Spock: share common test setup with Traits

October 31, 2015

Common test data can be shared either by putting it into helper classes or in a common test base class. But there’s a third way. Spock has full support for Traits and this post will explain how to use it.

Traits are pretty much like classes, but used like interfaces. Non-private properties and methods are available in the class that implements the Trait. And this can be used in Spock specifications.

Let’s quickly set up a test project, starting with a minimal gradle built script that supports Spock.

version '1.0'

apply plugin: 'groovy'

repositories {
    mavenCentral()
}

dependencies {
    compile "org.codehaus.groovy:groovy-all:2.4.1"
    testCompile "org.spockframework:spock-core:1.0-groovy-2.4"
}

And now a Service to test

package mr.f

class Service {
    String greet(User user) {
        "Hello ${user.firstname} ${user.lastname}!"
    }
}

The greeting method requires a User domain object and creates a greeting String from it

package mr.f

class User {
    String firstname
    String lastname
}

Now that everything is in place, we can test the greeting method.

Let’s assume that User domain objects are widely used in the application and test users are frequently required in unit tests. So we want an easy way to share test user data. A Trait can be used, containing a user property that is initialized in the Trait’s setup method.

package mr.f

import org.junit.After
import org.junit.Before

trait UserSpecTrait {
    User user

    @Before
    def setupUserSpec() {
        println "Calling setup in Trait..."
        user = new User(firstname: "Arthur", lastname: "Dent")
    }

    @After
    def cleanupUserSpec() {
        println "Calling cleanup in Trait..."
    }
}

There’s an important catch. Usually method names setup and cleanup are expected by Spock to perform test preparation and cleanup. But if the Trait would use those method names, they could no longer be used in the Specification class. That’s why they have to have different names in the Trait, like in this case setupUserSpec and cleanupUserSpec. To inform Spock about their purpose, they need to be annotated with jUnit’s annotations @Before and @After.

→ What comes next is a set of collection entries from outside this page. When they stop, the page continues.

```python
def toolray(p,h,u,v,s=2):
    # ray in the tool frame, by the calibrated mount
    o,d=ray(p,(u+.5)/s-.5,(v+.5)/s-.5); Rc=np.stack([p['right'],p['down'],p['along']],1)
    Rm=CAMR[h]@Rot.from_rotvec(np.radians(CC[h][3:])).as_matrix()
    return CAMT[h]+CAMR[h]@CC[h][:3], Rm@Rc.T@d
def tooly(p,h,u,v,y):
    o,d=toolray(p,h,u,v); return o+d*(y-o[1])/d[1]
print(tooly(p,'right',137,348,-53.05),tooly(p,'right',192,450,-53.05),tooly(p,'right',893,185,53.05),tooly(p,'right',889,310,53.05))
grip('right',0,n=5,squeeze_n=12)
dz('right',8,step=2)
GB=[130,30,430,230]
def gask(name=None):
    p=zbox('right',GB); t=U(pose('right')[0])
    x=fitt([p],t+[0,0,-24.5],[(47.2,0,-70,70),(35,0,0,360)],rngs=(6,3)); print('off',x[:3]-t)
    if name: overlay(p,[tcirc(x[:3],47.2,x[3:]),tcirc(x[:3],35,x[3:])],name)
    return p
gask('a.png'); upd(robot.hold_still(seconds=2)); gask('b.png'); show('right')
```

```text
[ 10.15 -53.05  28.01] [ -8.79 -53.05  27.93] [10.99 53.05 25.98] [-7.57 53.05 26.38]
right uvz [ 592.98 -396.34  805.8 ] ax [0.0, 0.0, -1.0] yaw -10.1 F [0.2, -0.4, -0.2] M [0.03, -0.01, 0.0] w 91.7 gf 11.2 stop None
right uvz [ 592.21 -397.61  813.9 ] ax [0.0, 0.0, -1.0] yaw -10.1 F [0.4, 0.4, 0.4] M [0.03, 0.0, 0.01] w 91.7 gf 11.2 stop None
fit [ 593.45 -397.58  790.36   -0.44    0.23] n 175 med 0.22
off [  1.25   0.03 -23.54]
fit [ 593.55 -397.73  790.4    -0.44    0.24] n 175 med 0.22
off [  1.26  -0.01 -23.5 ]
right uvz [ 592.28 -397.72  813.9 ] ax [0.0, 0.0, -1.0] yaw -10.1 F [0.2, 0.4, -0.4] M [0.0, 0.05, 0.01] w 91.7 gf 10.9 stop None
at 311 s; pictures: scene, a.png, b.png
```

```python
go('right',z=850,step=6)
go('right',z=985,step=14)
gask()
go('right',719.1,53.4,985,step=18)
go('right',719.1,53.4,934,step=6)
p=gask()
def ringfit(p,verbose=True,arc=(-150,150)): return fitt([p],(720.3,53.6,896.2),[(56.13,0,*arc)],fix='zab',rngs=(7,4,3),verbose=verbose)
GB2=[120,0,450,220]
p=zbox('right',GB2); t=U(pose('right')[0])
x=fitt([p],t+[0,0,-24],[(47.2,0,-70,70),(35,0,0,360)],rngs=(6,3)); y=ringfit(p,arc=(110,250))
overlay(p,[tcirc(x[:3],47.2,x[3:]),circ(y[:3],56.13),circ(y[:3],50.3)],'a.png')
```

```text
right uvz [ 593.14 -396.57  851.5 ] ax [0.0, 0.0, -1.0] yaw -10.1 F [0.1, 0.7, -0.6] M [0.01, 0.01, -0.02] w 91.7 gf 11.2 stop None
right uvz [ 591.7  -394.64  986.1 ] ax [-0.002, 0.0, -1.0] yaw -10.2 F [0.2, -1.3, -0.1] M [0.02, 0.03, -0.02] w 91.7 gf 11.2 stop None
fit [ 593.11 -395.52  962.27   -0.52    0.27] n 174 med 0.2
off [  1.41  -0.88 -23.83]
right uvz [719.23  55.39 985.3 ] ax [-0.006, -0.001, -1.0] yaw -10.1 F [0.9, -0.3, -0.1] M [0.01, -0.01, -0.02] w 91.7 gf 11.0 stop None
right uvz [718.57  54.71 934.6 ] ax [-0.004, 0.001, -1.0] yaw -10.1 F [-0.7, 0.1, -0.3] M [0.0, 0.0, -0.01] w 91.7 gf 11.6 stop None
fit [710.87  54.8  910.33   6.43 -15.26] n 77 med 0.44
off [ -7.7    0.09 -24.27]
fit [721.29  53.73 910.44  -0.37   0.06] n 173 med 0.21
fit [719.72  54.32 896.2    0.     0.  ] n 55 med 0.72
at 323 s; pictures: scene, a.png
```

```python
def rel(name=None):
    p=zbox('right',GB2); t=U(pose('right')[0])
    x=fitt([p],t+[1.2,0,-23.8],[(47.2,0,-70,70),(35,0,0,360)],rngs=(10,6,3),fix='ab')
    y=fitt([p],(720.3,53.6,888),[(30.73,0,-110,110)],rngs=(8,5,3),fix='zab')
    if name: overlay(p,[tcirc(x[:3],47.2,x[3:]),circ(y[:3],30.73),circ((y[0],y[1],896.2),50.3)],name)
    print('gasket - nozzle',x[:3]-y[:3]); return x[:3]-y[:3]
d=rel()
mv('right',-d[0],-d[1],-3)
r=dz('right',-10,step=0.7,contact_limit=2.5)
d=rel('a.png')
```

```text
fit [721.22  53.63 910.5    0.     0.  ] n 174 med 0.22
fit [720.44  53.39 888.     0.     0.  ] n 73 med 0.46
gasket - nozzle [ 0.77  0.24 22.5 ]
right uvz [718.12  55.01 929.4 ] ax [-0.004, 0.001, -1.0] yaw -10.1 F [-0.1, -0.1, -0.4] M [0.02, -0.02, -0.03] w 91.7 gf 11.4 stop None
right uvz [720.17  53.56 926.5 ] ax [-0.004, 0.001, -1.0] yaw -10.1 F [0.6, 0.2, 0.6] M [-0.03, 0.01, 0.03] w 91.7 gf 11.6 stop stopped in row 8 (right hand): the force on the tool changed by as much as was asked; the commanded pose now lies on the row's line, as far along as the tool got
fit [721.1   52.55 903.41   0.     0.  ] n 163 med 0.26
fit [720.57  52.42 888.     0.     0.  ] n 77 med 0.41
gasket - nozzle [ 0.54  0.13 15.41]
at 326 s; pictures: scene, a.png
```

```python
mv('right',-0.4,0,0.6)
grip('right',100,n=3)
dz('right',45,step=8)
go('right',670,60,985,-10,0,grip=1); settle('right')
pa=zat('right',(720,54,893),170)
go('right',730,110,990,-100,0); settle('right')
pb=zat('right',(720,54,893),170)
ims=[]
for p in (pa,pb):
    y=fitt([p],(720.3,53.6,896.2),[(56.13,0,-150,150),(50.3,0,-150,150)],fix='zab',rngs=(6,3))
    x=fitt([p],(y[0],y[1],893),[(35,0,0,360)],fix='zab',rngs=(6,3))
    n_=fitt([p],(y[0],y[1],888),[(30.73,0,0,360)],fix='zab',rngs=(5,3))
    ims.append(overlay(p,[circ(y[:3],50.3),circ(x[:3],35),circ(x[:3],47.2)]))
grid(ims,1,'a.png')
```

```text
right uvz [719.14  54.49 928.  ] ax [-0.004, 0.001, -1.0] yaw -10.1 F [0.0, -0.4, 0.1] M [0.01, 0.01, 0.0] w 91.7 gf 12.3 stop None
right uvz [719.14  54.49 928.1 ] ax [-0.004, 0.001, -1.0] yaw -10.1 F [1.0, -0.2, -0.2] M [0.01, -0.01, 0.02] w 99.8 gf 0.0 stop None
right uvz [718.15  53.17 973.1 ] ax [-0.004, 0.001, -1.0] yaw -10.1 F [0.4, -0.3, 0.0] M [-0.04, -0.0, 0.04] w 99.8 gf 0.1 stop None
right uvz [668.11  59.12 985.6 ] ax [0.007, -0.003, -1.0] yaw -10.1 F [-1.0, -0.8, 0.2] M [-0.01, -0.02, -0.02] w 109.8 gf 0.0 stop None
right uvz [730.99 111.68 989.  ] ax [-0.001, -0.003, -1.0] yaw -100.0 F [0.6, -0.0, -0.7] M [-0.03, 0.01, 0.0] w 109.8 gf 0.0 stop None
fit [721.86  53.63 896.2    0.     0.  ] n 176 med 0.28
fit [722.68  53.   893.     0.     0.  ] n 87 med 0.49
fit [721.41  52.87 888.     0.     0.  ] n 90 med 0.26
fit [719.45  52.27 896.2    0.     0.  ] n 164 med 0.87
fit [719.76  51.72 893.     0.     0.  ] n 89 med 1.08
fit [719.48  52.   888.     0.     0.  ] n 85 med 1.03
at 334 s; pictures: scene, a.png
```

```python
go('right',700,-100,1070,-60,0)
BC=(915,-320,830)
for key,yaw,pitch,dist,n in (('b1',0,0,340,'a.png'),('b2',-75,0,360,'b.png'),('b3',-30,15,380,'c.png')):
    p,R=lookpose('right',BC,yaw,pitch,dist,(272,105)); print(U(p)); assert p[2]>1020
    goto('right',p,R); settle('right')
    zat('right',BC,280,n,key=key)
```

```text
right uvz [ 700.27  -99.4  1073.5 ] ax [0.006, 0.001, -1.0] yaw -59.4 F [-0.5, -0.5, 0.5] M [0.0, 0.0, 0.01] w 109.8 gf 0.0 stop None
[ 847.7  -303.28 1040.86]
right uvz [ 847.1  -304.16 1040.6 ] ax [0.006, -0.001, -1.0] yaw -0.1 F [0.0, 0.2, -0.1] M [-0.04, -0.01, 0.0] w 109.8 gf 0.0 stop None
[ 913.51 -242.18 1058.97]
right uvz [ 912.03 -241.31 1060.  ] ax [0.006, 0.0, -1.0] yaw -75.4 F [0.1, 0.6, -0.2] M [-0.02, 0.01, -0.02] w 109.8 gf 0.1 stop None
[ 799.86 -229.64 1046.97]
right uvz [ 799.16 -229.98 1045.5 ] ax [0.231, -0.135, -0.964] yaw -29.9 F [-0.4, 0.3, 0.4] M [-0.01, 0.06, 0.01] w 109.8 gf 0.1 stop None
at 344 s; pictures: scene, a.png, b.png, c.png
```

And finally the Spock specification

package mr.f

import spock.lang.Specification

class ServiceSpec extends Specification implements  UserSpecTrait {
    Service service
    User anotherUser

    def setup() {
        println "Calling setup in Spec..."
        service = new Service()
        anotherUser = new User(firstname: 'Ford', lastname:'Prefect')
    }

    def cleanup() {
        println "Calling cleanup in Spec"
    }

    def "greeting Arthur"() {
        when:
        def greeting = service.greet(user)

        then:
        greeting == "Hello Arthur Dent!"
    }

    def "greeting Ford"() {
        when:
        def greeting = service.greet(anotherUser)

        then:
        greeting == "Hello Ford Prefect!"
    }
}

Test method greeting Arthur uses the Trait’s user object. On top of that, the Spec defines its own user test object which is used in greeting Ford method.

When you run the test in gradle using gradle clean test -i, the following output is printed

mr.f.ServiceSpec > greeting Arthur STANDARD_OUT
    Calling setup in Trait...
    Calling setup in Spec...
    Calling cleanup in Spec
    Calling cleanup in Trait...

mr.f.ServiceSpec > greeting Ford STANDARD_OUT
    Calling setup in Trait...
    Calling setup in Spec...
    Calling cleanup in Spec
    Calling cleanup in Trait...

As you can see, the Trait’s setup is called first, then the one from Spec. And after test execution, first the Spec cleanup is done and then the one from Trait. That’s exactly the sequence I would expect.

I like this way of sharing test setup a lot and will for sure use that quite frequently.